REST Easy with Nexista

May 4th, 2007
SPECIAL NOTE: If you happen upon this page searching for information about Representational State Transfer (REST), please also visit the wikipedia article on Representational State Transfer (REST) web development architectures. If you know anything about REST, please contribute it to that page. That page needs help!

I previously blogged about my theories on separation of functionality and how I wanted to setup a RESTful app API methodology in the nexista PHP / XSL / XML framework .

Its now in motion and its working well. Here's some quick updates on the matter:

  • The requester is a nexista action called curl.action.php and appropriately uses the libcurl client functions to make the request and handle the response.
  • It uses the same session as the current accessing browser.
  • It takes the following parameters:
    • url
    • params (most likely an xpath reference)
    • target flow node to store the results
  • The rawxml.action.php is also used to parse he result into flow as a set of nodes rather than a string. This might be possible within curl.action.php.
  • I modified flow.php to add a parameter for requesting an associative array.

Lingering questions:

  1. Should only unique parameters be passed? i.e. - should a request contain a duplicate value for the same parameter name: user_id[]=100 and user_id[]=100? I don't think so and I setup curl.action.php to filter dups out.
  2. Is there a common REST response format? I've seen resource tags used, as well as XLINK attributes, though the wikipedia article on Representational State Transfer I read was vague on the difference between REST responses and Plain old XML (POX) responses.

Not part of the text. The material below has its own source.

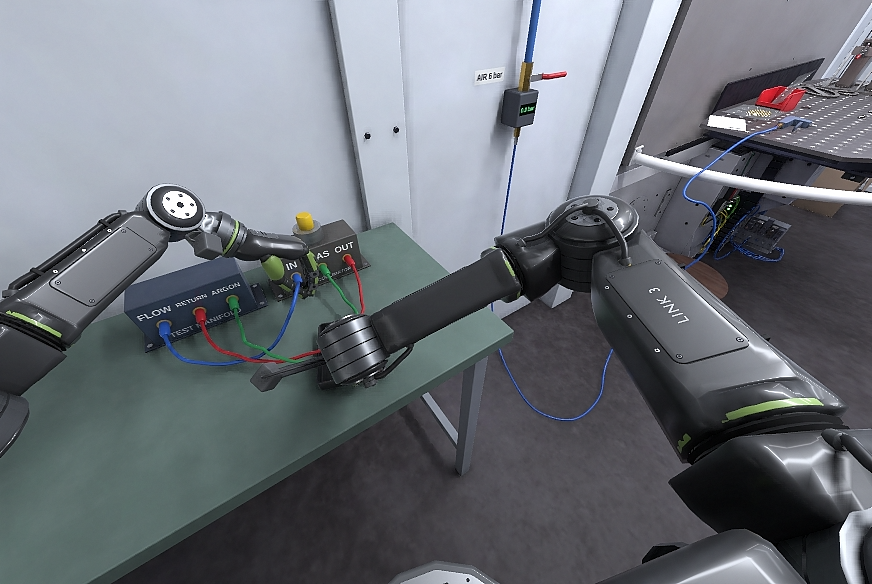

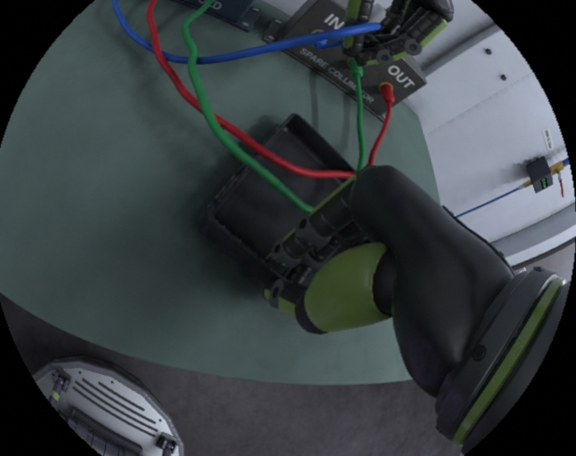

In other Nexista news, I hacked my way through adding configurable support for data access entities, aka custom table names and table name prefixes. It still needs some work, but the idea was inspired by the table prefix method used by Wordpress and many other great apps. With Wordpress on debian specifically, I really like how easy it is to create new database table prefixes based upon server name. Here's what I use:

$specific_site = str_replace('.','',$_SERVER['SERVER_NAME']);
$table_prefix = $specific_site.'_';

And shared:

define('DB_NAME', 'mysql');
define('DB_USER', 'myisam');
define('DB_PASSWORD', '');
define('DB_HOST', 'localhost');
define('CUSTOM_USER_TABLE', 'wp_all_users');
define('CUSTOM_USER_META_TABLE', 'wp_all_usermeta');
$server = DB_HOST;
$loginsql = DB_USER;
$passsql = DB_PASSWORD;
$base = DB_NAME;

I'm starting to feel that Nexista is more of a web application framework than a php application framework.